Ruth was treated at the Royal Marsden Hospital, to which she had to return on many occasions and at St Georges, Tooting. Though barely able to speak she appeared on actor Brian Blessed’s ‘This is Your Life’; he was one of the youngsters in Yorkshire she had trained and encouraged to become an actor. Visiting her in hospital a few days before her death, he gave her a stone he had brought back from Mount Everest and put a scarf that had been blessed by the Dalai Lama around her neck.

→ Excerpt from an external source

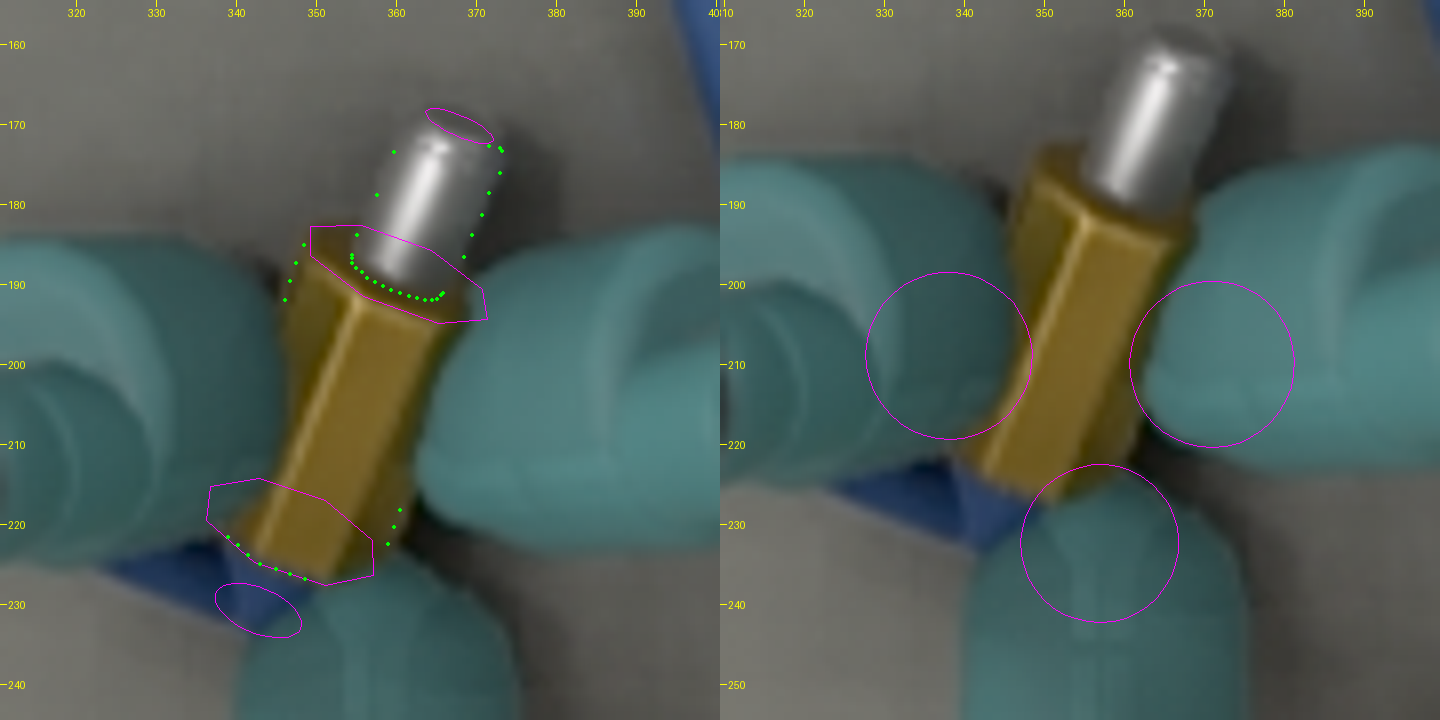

Ian died in December 1990 and Ruth died in the Royal Marsden Hospital on 6 May 1992 not directly from the cancer but principally from severe narrowing of the arteries which had put a strain on her heart over a long period of time. Another of ‘her boys’, the actor Patrick Stewart (Captain Picard in ‘Star Trek’, etc.) flew in from Los Angeles too late to visit her but he spoke eloquently at her Quaker funeral. In the crematorium chapel he and his daughter read the lament "Fear no more the heat o’ the sun" from Shakespeare’s 'Cymbeline'.

She is survived by her daughters, by the descendants of one of her twins and by her long-term partner who provided great support to Ruth throughout her protracted final illness. He has provided me with considerable information and material for this account for which I am most grateful.